Сейчас же я очутился в совершенно чуждой и жуткой для меня сфере застарелых счетов между конторой и миром, с пререканиями, наветами, обличениями и оправданиями.
Совсем вновь встал я лицом к лицу и к деревенскому парламенту, то есть к «сходу», и впервые распознал ту истину, что добиваться чего-нибудь от крестьянской сходки надо, как говорится, «каши поевши». Как бы ясно и очевидно ни было то, что вы ей предлагаете или на что хотите получить ее согласие, — мужицкая логика оказывается всегда со своими особенными предпосылками, а стало быть, и со своими умозаключениями.
Обуховские дела брали у меня всего больше времени, и, несмотря на мое непременное желание уладить все мирно, я добился только того, что какой-то грамотей настрочил в губернский город жалобу, где я был назван «малолеток Боборыкин» (а мне шел уже 25-й год) и выставлен как самый «дошлый» их «супротивник».
То же испытал я позднее и с крестьянами тех двух деревень, которые отошли мне по завещанию моего деда.
При одной из них я нашел хутор с инвентарем, довольно плохим, скотиной и запашкой, кроме леса-«заказника». Имения эти дед мой (без всякой надобности) заложил незадолго до своей смерти, и мне из выкупной ссуды досталась впоследствии очень некрупная сумма.
Тут я увидал, тоже впервые, что во мне нет никакой хозяйственной «жилки», что я
Как бывший студент-«камералист», я мог бы заинтересоваться агрономией. Поля, лес, быт мужиков, сельскохозяйственные порядки — все это и писателя могло в известной степени привлекать; но всему помехой было положение владельца, барина, «вотчинника». А отсутствие более сильных хозяйственных наклонностей не давало того себялюбивого, но естественного довольства от сознания, что вот у меня лично будет тысяча десятин незаложенной земли, что у меня есть лес-«заказник», что я могу хорошо обставить хутор, завести образцовый скотный двор. Словом, отсутствовало то помещичье-приобретательское чувство, которому Л. Толстой — он это говорит в своей «Исповеди» — предавался не один десяток лет.
Я был прирожденный «citadin», городской житель, то, что потом я сам в русской печати окрестил термином «интеллигент».
И меня с первых же недель потянуло назад, в Петербург, где я принужден был бросить экзамены.
Соседи мои так и посмотрели на меня. Я попал в целое «дворянское гнездо». Поблизости к Обуховке стояло большое село Ш-во, и там я нашел три помещичьих усадьбы. Один из братьев Рагозиных был и моим мировым посредником, сам хороший, рациональный агроном, мягкий, более гуманный, с оттенком либерализма, который сказывался и в том, что он ходил и у себя и в гостях в русском костюме (ополченской формы), но без славянофильского жаргона. К нему надо было обращаться по всем моим делам с крестьянами — и обуховскими, и моими временно-обязанными.

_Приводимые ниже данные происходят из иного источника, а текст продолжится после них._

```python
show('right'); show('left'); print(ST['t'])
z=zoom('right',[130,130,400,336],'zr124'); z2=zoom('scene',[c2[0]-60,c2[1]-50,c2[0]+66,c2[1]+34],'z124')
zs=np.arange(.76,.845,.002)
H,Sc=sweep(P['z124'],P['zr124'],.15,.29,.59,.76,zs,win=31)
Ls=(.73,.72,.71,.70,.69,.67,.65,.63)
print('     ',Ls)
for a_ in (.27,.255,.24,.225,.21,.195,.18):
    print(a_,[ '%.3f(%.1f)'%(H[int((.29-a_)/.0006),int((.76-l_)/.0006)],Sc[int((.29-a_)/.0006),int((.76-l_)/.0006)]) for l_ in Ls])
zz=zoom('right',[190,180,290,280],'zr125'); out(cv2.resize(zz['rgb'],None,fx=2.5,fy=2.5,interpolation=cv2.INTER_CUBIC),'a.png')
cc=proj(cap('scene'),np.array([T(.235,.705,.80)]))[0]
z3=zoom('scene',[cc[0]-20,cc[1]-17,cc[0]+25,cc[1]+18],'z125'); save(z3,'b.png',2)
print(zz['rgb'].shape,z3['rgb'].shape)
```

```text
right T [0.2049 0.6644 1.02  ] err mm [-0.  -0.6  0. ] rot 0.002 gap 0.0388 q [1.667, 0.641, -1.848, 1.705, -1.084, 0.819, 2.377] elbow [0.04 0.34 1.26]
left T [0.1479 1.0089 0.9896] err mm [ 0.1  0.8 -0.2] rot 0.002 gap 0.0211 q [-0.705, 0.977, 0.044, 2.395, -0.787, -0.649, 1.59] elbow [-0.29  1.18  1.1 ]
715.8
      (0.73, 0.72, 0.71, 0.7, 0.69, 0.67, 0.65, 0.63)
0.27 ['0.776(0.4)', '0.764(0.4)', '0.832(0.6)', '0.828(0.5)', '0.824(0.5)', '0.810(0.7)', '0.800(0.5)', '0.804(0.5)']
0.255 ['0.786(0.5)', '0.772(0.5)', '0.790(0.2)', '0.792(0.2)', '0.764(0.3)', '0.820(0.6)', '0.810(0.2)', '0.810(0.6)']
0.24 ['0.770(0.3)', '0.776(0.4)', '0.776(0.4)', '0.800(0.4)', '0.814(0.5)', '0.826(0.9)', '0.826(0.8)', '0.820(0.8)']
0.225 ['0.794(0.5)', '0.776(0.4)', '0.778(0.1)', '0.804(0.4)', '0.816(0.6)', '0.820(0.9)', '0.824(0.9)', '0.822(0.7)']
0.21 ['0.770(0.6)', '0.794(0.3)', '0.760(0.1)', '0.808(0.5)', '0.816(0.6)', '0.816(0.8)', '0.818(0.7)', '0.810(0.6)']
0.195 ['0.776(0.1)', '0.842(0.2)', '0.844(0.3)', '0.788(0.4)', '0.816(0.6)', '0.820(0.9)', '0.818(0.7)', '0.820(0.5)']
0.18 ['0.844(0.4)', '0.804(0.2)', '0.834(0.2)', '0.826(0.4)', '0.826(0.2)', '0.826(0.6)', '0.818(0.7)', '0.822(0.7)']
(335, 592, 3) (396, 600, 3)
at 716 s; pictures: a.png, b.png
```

Николай Иванович помогал мне своими советами и, как посредник, считался скорее сторонником крестьян; но ему хотелось бы видеть во мне молодого владельца, который «сел бы» на землю и превратился в рационального хозяина, а потом послужил бы
Дамы и девицы в трех усадьбах смотрели на меня только как на петербургского молодого человека, выбравшего себе писательскую дорогу. Это считалось не особенно привлекательным и почетным; но не было и никакой враждебности. Общий культурный уровень был не особенно выше среднего. Кое-что почитывали, занимались музыкой, говорили по-немецки и по-французски. Но даже и у самого развитого и либерального Николая Ивановича — моего посредника — не было заметно особенного желания делать что-нибудь для народа вне хозяйственной сферы. Школ и больниц я что-то во всей округе не помню в помещичьих имениях.
Мои собственные владельческие дела шли очень медленно. Хозяйничать я не сбирался; но — «пока что» — надо было как-нибудь да вести так называемое «барское» хозяйство. Барщины уже не было. Главный и неотлагательный вопрос был написание уставной грамоты. И тут я и вошел в долгие переговоры с миром. Сходка — не знаю уже на что рассчитывая — упиралась безусловно, на выкуп не шла, даже и на самых льготных условиях, и дело это тянулось до тех пор, пока я принужден был дать крестьянам обеих деревень даровой надел (так называемый «сиротский»), что, конечно, невыгодно отозвалось в ближайшем будущем на их хозяйственном положении.